In a recent letter, a group of 48 employer and consumer organizations call on the Trump administration to strengthen oversight of certified independent dispute resolution (IDR) entities, which resolve disputes under the No Surprises Act.
The letter was submitted last week to the Departments of Treasury, Health, Human Services and Labor. Signatories include the American Benefits Council, Families USA, the National Alliance of Healthcare Buyer Coalitions, the Purchaser Business Group on Health, and the ERISA Industry Committee.
The No Surprises Act protects patients from unexpected bills and eliminates payment friction between insurer and provider. The law requires insurers and providers to enter into 30 days of open negotiations to determine the amount paid to providers. If they cannot reach an agreement, each party can use the independent dispute resolution process, in which a provider submits a payment offer and an insurer submits a payment offer, and then a neutral arbitrator (called an IDR entity) chooses one.
However, many in the industry say the IDR process is now to be mistreated by some suppliers.

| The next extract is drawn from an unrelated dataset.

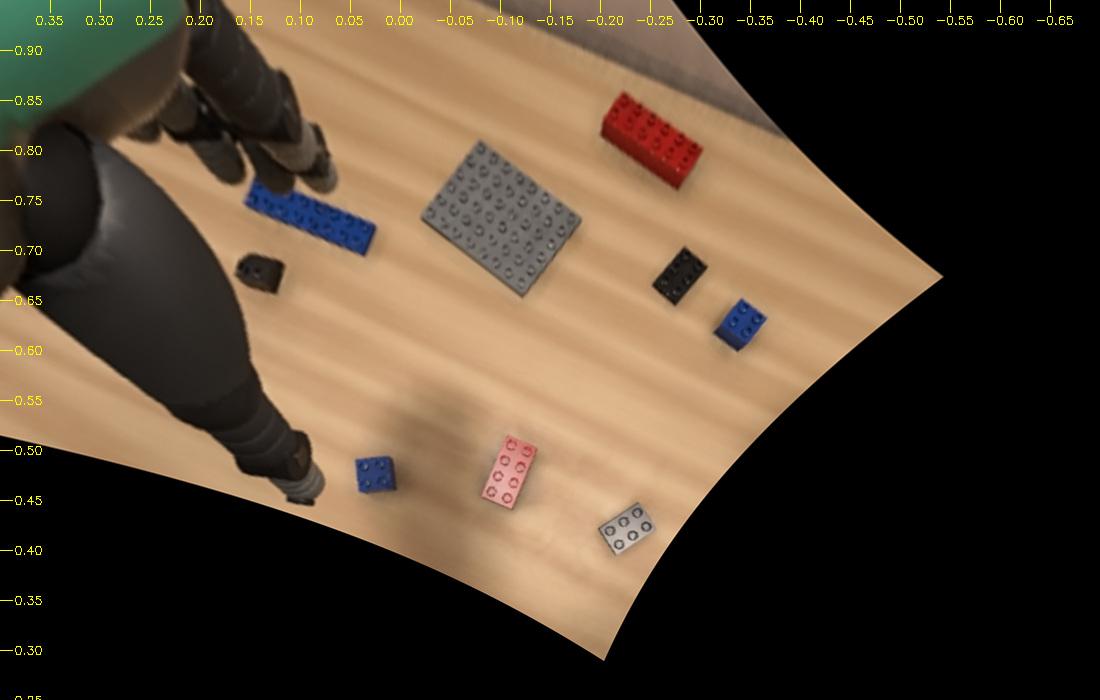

The process was intended to be a “safety net of last resort” to resolve disputes between health plans and out-of-network providers, initially planned for 17,000 arbitration cases per year, according to the letter. But in the first half of 2025 alone, there have been more than 1.2 million cases.
“This is not organic dispute resolution,” the organizations said. “This is a large-scale, coordinated strategy systematically exploited by a small number of bad actors at the direct expense of American employers, workers and families. »
The letter adds that providers win about 88% of IDR cases with payments that are 300% to 900% of the median in-network amount. These costs are then passed on to consumers through higher premiums, deductibles and out-of-pocket costs.
The organizations also claimed that the IDR system was being “weaponized” by private equity firms. In the first half of 2025, 55% of disputes were initiated by just four companies: Team Health, Radiology Partners, SCP Health and HaloMD. The first three are backed by private equity.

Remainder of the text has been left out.